Schlock is one of those films I enjoyed for its inventive silliness in my youth but that doesn't seem quite as inventively silly all these years later. I'll freely admit that what made me laugh in my youth doesn't always prompt the same response in the older and more cynical me I've become, but certain other allowances have to be made here. This was Landis's first feature film, one made on a budget of $61,000, half of which he financed himself from the proceeds of film work he had been doing for some years (I wasn't previously aware that he was an uncredited assistant director on Kelly's Heroes), and he was just 21 years of age at the time. None of which you'll be completely surprised by if you're new to the film. If you think I'm being snootily critical, then know that Landis himself has groaned more than once in the past when the film has been brought up by curious interviewers, and in the commentary on this very disc describes it at one point as "a terrible movie." It's not, not by any means, but depending on the leaning of your sense of humour, you may need to make some sizeable allowances to get the most out of what still makes the film worth seeing and has seen it attract a small but enthusiastic cult following.
The plot has only a passing relevance here, but is probably still worth outlining. In a small American town, local teenagers are being slaughtered in droves, and the scruffy police chief, Detective Sergeant Wino (oh yes), hasn't a clue who or what might be responsible. We soon discover that the hirsute perpetrator is an ape-man known as Schlock who appears to have made a nest in a nearby underground cave. While Wino and his band of buffoonish cops unsuccessfully attempt to track Schlock down, the creature becomes fascinated with young Mindy, who has just been released from hospital following an operation to restore her sight, and now is just waiting for the bandages to be removed.
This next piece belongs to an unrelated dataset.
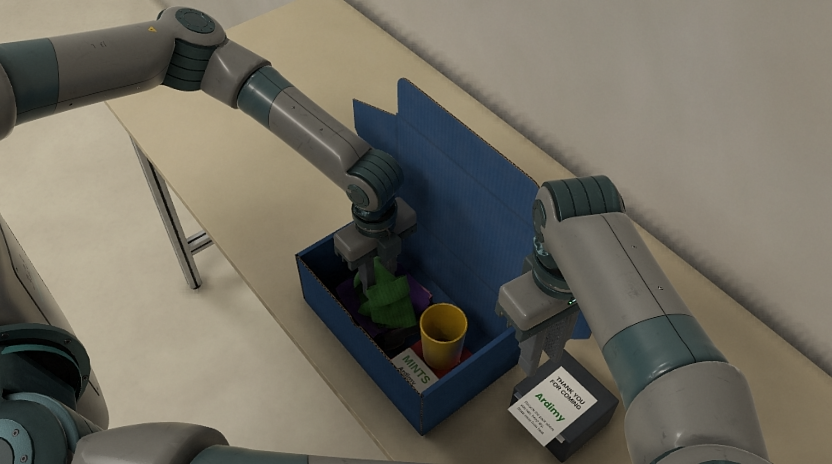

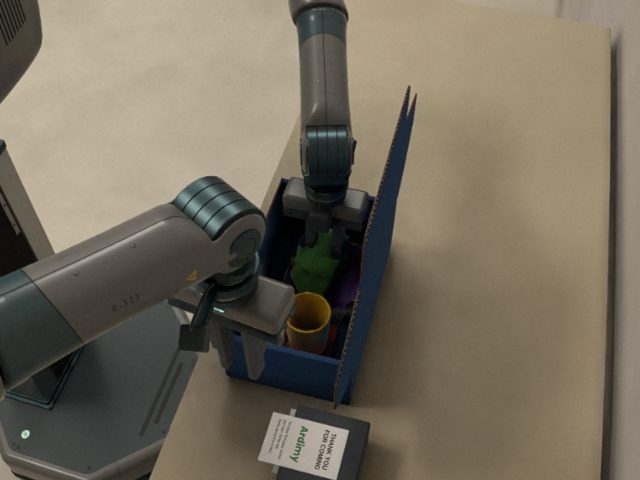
Based on that outline alone, you can probably write some of the stabs at humour that follow yourself. Landis certainly gets as much mileage as he can out the fact that Mindy cannot see where she is going or who she is talking to, and it comes as no surprise that when Schlock approaches her when she's alone in her garden, she's not alarmed because she mistakes him for an affectionate dog. A fair few of the more visual gags, meanwhile, hark all the way back to the basic silent cinema comedy, from the explosive attempt to light a cigarette that blackens the victim's face and sends his hair and glasses askew, to dumbass behaviour and pratfalls that are only a whisker away from having a sad trombone accompaniment. None of this is helped by performances that sometimes betray the fact that many of those in front of the camera weren't actors at all but friends and relatives of Landis and his collaborators. A novice filmmaker's understanding of the importance of pacing, meanwhile, results in nicely-timed gags sitting alongside others that are exhaustingly laboured.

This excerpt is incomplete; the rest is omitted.